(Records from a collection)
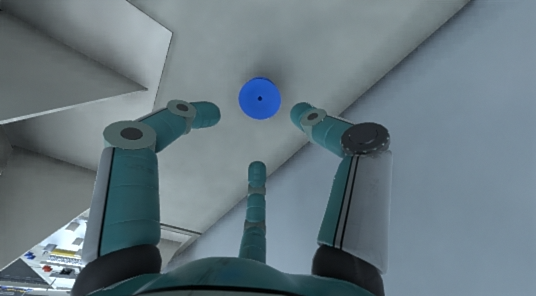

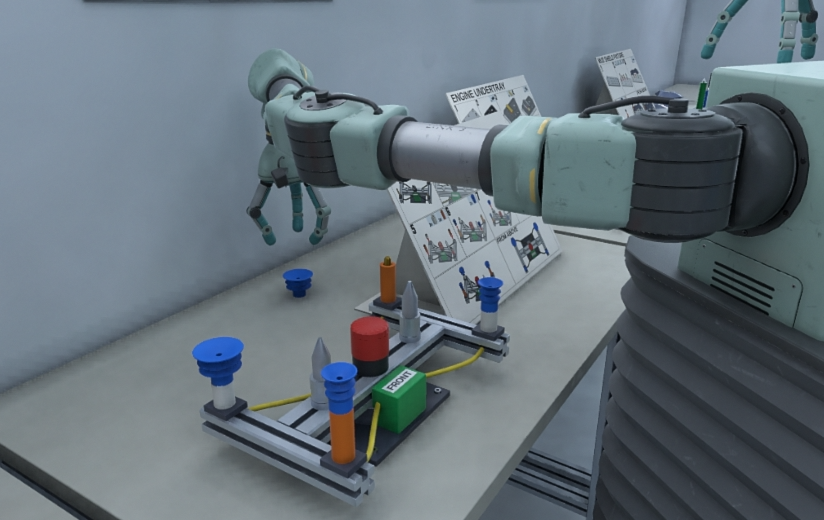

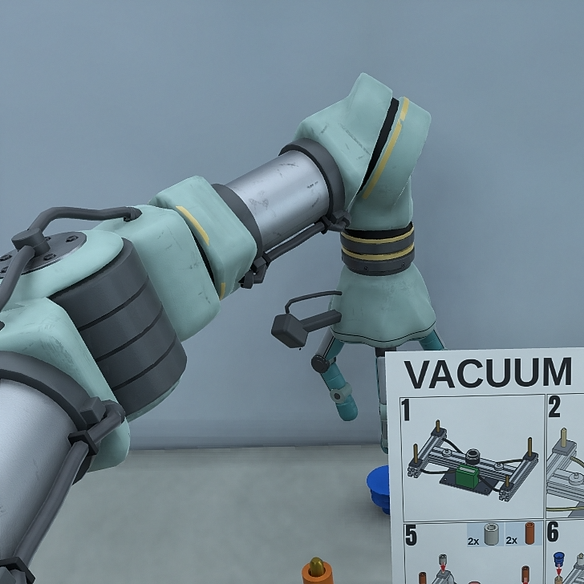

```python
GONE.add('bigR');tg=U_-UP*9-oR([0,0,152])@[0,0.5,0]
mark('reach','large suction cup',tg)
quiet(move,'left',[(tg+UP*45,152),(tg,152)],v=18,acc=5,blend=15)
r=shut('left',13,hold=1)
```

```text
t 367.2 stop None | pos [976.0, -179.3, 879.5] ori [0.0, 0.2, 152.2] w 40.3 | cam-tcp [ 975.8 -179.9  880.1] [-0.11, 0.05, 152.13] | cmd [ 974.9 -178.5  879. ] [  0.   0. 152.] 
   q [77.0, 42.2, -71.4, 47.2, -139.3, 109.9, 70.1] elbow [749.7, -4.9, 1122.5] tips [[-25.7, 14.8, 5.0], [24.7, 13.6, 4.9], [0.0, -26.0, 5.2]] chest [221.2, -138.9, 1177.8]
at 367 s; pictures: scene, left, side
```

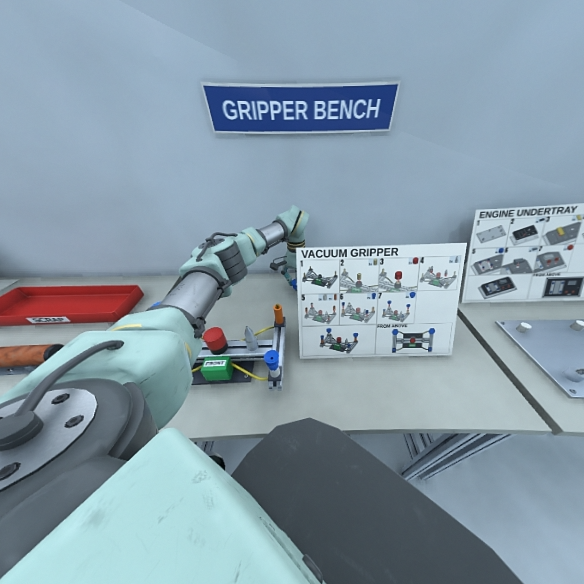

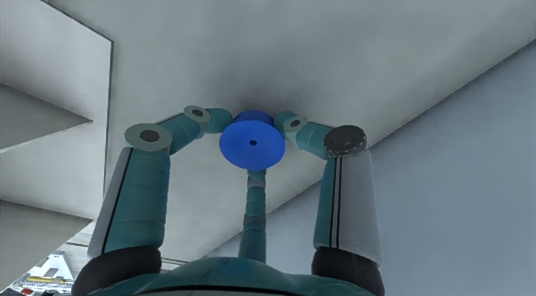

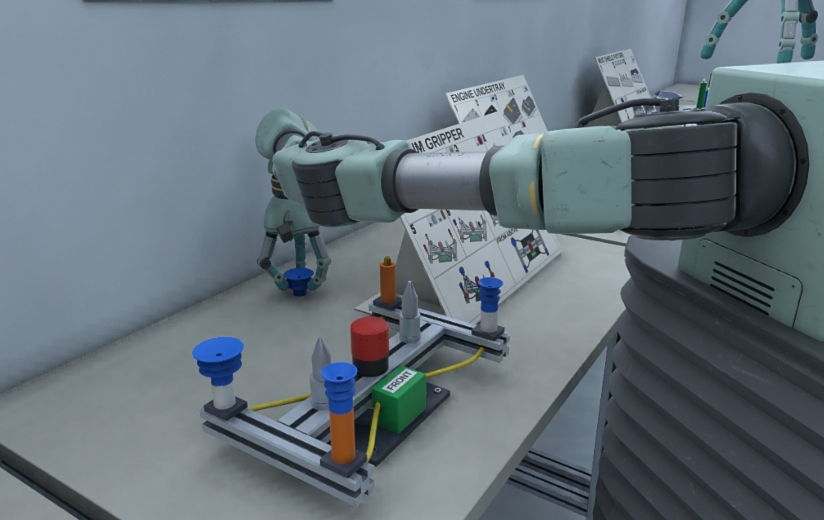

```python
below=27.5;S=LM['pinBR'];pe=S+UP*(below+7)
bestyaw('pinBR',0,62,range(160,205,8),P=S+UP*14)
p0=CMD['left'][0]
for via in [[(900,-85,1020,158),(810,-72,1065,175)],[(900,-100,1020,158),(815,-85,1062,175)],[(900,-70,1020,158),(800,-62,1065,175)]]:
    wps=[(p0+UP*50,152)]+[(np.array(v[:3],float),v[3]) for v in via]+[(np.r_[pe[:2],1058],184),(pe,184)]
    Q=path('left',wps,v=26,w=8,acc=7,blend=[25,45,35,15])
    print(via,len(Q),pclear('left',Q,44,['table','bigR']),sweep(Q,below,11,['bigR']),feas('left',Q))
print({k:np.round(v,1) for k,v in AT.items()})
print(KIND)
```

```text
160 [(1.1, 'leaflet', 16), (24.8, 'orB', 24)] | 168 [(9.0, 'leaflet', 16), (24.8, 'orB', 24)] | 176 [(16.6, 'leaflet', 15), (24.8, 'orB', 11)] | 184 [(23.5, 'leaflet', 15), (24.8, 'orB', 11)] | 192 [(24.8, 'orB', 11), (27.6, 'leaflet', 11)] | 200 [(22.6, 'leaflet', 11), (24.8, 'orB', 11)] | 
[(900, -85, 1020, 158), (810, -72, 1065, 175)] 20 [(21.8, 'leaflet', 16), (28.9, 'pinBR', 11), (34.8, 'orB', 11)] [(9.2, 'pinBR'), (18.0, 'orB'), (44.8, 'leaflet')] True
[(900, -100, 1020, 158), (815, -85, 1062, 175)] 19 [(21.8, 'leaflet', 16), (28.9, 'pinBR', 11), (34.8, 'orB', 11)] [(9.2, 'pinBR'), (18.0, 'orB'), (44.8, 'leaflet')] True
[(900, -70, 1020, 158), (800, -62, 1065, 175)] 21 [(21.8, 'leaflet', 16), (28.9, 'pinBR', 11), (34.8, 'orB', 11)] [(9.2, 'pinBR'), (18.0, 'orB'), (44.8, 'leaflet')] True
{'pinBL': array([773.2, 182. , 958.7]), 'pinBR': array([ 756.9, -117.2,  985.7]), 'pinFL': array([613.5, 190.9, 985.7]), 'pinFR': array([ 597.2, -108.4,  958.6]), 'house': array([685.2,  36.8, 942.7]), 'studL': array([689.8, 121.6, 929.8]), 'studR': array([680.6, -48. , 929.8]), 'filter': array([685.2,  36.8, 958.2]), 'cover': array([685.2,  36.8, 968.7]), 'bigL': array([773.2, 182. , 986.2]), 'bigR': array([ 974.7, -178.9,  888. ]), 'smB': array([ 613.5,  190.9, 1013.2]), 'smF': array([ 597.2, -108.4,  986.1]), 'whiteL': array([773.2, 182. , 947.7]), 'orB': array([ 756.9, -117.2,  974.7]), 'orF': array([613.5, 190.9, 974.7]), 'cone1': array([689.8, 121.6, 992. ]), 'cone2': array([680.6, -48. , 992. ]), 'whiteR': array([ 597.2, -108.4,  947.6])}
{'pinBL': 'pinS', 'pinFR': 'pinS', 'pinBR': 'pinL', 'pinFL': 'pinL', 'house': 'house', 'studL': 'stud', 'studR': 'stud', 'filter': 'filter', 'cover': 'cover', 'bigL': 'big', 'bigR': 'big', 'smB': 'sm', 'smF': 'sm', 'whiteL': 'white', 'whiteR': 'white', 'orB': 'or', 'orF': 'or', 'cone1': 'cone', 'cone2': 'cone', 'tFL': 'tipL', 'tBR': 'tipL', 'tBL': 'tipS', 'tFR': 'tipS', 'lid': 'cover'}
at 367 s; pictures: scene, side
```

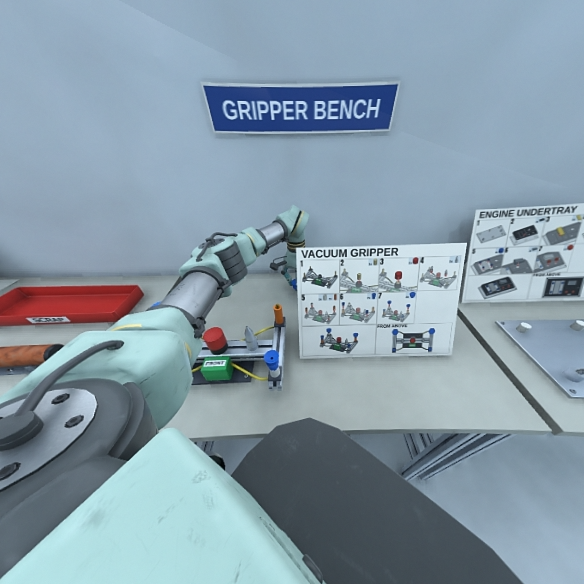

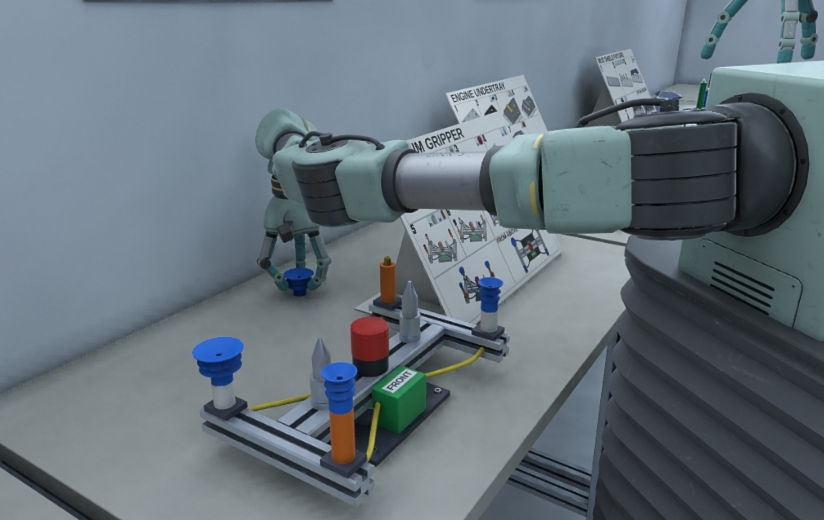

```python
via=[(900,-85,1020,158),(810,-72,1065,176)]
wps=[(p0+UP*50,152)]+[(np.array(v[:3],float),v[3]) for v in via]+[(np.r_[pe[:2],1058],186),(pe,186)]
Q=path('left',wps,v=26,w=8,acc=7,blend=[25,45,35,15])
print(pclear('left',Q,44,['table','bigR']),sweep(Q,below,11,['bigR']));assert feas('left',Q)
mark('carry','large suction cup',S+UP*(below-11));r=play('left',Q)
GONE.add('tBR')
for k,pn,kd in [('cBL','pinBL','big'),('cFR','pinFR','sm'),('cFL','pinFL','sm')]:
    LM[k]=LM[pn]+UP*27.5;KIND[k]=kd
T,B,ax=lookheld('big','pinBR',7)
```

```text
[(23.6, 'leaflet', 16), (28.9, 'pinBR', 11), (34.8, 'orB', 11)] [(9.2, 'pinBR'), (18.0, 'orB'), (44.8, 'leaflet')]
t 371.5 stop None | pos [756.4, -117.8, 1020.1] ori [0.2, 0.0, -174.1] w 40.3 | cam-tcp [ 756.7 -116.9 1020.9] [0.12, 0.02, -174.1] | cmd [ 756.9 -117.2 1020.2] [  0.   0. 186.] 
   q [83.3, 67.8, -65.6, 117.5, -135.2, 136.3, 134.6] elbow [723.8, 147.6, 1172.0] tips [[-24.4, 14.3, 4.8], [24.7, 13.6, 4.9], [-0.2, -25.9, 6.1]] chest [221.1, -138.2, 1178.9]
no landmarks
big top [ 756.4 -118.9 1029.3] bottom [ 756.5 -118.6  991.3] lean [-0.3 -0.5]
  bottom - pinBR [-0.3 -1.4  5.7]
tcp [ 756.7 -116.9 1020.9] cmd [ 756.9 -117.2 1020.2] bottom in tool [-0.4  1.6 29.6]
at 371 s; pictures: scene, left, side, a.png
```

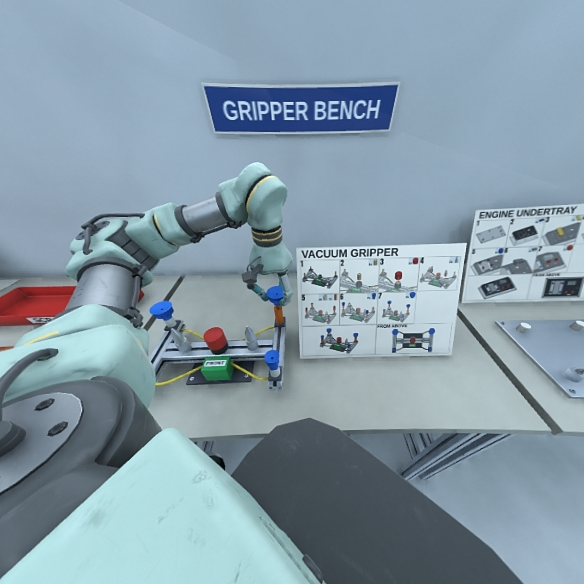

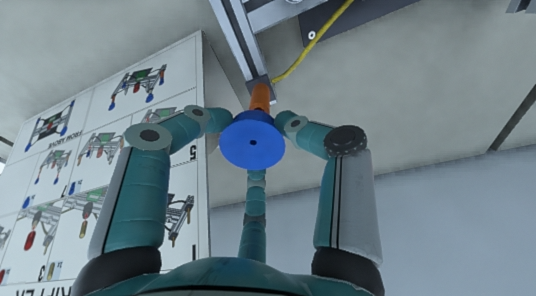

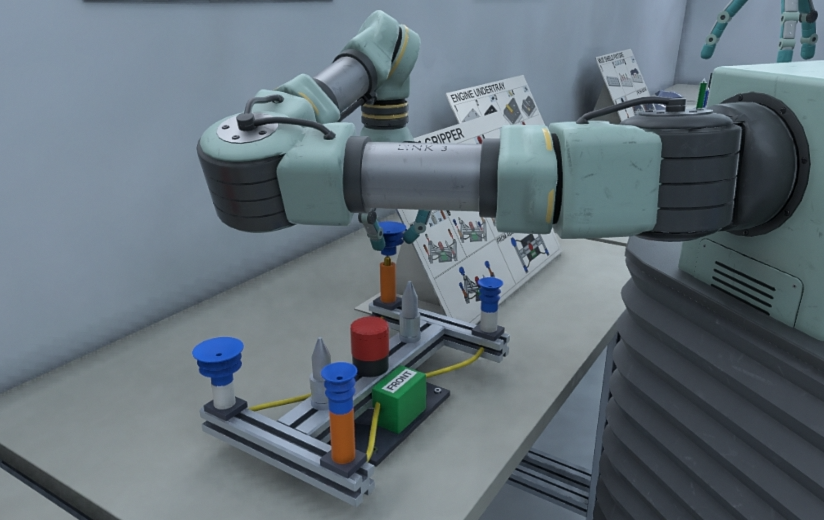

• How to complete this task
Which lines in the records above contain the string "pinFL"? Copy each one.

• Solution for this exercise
{'pinBL': array([773.2, 182. , 958.7]), 'pinBR': array([ 756.9, -117.2,  985.7]), 'pinFL': array([613.5, 190.9, 985.7]), 'pinFR': array([ 597.2, -108.4,  958.6]), 'house': array([685.2,  36.8, 942.7]), 'studL': array([689.8, 121.6, 929.8]), 'studR': array([680.6, -48. , 929.8]), 'filter': array([685.2,  36.8, 958.2]), 'cover': array([685.2,  36.8, 968.7]), 'bigL': array([773.2, 182. , 986.2]), 'bigR': array([ 974.7, -178.9,  888. ]), 'smB': array([ 613.5,  190.9, 1013.2]), 'smF': array([ 597.2, -108.4,  986.1]), 'whiteL': array([773.2, 182. , 947.7]), 'orB': array([ 756.9, -117.2,  974.7]), 'orF': array([613.5, 190.9, 974.7]), 'cone1': array([689.8, 121.6, 992. ]), 'cone2': array([680.6, -48. , 992. ]), 'whiteR': array([ 597.2, -108.4,  947.6])}
{'pinBL': 'pinS', 'pinFR': 'pinS', 'pinBR': 'pinL', 'pinFL': 'pinL', 'house': 'house', 'studL': 'stud', 'studR': 'stud', 'filter': 'filter', 'cover': 'cover', 'bigL': 'big', 'bigR': 'big', 'smB': 'sm', 'smF': 'sm', 'whiteL': 'white', 'whiteR': 'white', 'orB': 'or', 'orF': 'or', 'cone1': 'cone', 'cone2': 'cone', 'tFL': 'tipL', 'tBR': 'tipL', 'tBL': 'tipS', 'tFR': 'tipS', 'lid': 'cover'}
for k,pn,kd in [('cBL','pinBL','big'),('cFR','pinFR','sm'),('cFL','pinFL','sm')]:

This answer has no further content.